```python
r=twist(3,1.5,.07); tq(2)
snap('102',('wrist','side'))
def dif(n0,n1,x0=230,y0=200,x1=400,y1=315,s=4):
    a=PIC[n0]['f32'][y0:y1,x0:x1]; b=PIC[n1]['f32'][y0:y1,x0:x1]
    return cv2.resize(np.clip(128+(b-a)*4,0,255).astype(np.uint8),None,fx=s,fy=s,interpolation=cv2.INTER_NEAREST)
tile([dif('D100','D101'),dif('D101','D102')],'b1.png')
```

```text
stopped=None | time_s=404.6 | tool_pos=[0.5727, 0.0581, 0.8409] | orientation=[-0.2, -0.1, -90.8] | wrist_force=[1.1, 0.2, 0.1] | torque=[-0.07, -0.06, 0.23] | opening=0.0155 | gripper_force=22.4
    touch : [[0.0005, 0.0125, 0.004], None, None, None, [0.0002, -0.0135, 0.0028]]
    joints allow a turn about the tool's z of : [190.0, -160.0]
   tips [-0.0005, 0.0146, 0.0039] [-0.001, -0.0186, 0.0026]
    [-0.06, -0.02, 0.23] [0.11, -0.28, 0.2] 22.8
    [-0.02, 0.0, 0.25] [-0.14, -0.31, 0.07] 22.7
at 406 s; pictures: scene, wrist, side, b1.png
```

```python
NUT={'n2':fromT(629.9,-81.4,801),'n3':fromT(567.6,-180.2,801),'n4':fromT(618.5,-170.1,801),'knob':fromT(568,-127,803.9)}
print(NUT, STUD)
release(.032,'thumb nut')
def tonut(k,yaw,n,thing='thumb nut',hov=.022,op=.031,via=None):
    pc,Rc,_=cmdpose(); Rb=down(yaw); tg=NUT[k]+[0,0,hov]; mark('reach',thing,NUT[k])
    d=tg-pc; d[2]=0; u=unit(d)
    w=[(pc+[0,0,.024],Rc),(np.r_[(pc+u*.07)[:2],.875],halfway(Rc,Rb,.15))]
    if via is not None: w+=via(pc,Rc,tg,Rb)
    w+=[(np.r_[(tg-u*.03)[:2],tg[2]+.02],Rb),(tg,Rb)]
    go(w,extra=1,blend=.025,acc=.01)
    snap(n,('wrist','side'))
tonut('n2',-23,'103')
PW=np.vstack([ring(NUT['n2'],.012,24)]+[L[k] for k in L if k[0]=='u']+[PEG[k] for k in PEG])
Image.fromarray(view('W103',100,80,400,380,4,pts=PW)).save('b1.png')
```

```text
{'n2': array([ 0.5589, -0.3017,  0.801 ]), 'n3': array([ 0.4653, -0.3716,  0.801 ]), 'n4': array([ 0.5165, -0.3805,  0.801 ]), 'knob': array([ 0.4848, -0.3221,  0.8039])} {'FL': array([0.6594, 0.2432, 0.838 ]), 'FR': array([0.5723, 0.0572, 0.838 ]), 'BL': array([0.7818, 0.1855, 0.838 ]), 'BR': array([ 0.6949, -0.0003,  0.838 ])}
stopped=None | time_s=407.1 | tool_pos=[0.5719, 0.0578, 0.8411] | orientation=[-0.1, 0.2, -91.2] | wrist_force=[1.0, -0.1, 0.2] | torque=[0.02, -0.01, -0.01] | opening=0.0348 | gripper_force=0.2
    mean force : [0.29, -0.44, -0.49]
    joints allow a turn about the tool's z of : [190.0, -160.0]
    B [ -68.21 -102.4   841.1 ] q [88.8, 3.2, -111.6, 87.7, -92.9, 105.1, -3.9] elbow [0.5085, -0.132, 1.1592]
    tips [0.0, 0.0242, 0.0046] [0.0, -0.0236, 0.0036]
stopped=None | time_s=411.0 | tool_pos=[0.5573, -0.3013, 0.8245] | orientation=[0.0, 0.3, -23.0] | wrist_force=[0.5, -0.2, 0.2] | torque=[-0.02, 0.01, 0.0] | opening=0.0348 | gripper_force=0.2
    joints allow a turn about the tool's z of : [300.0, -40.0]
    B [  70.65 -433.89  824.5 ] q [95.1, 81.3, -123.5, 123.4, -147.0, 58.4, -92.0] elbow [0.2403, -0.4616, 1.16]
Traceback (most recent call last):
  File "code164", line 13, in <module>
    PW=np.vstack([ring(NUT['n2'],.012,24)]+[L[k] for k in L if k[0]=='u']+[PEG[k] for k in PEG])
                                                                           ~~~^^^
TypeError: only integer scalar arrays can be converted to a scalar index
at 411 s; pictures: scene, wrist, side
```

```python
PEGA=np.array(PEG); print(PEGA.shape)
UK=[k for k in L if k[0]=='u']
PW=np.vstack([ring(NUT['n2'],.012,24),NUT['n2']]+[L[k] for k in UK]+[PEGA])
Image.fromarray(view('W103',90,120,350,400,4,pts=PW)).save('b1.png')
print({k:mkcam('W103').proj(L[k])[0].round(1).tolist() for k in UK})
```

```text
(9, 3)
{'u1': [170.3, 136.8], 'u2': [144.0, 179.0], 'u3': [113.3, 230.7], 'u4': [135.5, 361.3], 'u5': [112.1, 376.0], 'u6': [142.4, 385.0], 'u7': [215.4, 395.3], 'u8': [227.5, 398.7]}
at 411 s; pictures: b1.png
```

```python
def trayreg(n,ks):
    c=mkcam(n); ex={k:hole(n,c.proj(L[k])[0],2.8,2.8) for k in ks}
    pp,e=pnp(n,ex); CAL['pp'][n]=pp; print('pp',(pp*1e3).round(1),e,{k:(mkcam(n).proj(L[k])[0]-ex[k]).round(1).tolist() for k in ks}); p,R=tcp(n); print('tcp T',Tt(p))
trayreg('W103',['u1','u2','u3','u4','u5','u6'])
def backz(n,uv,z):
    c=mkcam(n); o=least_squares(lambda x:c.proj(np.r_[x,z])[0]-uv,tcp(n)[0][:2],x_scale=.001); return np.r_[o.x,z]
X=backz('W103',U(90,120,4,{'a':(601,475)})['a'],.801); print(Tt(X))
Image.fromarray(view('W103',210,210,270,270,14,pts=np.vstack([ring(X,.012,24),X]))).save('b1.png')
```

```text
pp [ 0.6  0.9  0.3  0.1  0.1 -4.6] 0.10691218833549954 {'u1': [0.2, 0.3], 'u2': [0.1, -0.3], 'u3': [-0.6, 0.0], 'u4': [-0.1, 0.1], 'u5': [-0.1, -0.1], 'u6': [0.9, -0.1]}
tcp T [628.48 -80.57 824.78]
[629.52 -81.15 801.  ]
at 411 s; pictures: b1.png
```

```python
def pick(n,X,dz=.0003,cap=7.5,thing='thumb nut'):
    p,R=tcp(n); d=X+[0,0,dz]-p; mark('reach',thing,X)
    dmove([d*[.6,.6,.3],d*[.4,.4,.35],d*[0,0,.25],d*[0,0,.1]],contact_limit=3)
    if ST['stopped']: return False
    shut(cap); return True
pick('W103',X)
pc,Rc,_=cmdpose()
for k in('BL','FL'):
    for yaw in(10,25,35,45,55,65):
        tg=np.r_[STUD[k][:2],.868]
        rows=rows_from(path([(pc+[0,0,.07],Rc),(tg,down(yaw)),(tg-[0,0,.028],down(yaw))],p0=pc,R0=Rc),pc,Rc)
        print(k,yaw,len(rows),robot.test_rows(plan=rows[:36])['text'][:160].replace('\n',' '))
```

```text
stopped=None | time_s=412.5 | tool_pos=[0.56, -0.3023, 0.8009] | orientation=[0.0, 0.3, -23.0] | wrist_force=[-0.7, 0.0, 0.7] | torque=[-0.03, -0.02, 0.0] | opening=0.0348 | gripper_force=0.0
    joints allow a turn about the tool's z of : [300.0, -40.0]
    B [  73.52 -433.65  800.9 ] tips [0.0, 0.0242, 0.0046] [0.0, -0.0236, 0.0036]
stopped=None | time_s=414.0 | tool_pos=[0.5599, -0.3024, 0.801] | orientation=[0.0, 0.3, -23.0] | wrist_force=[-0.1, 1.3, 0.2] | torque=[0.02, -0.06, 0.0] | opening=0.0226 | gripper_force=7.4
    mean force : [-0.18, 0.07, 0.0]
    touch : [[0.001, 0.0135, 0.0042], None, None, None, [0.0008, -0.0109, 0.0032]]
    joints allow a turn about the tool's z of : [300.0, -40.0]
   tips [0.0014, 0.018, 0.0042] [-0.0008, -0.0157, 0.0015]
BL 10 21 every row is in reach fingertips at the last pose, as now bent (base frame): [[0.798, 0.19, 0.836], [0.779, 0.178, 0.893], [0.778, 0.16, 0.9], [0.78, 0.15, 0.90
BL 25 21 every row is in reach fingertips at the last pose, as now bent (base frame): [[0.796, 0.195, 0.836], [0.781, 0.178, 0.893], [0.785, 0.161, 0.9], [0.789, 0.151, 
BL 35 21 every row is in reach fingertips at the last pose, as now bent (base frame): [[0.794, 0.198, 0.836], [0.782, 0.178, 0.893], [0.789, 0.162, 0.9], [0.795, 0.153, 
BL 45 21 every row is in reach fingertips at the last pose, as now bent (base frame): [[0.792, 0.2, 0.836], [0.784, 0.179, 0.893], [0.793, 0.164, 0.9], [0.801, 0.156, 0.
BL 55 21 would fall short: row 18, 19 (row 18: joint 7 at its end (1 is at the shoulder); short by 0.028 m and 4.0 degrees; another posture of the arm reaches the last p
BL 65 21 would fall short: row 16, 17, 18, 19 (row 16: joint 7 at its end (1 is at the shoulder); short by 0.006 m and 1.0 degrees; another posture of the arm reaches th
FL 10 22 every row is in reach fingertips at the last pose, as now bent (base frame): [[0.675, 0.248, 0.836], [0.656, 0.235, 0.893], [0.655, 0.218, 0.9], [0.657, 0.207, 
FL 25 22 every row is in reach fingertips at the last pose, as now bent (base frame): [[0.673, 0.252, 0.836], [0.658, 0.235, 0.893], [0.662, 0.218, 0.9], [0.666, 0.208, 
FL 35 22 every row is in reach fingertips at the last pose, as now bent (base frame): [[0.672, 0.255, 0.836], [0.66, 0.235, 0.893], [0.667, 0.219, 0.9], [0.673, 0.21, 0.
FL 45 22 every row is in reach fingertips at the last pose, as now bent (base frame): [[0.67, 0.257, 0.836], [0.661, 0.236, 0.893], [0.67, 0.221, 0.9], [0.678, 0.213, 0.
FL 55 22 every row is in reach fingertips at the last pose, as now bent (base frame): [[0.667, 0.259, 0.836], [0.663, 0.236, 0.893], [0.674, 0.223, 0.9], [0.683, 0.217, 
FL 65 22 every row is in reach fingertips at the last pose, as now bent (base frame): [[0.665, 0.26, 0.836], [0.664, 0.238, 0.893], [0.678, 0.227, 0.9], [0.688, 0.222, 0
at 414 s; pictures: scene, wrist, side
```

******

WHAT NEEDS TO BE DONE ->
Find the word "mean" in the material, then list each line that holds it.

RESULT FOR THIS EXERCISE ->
    mean force : [0.29, -0.44, -0.49]
    mean force : [-0.18, 0.07, 0.0]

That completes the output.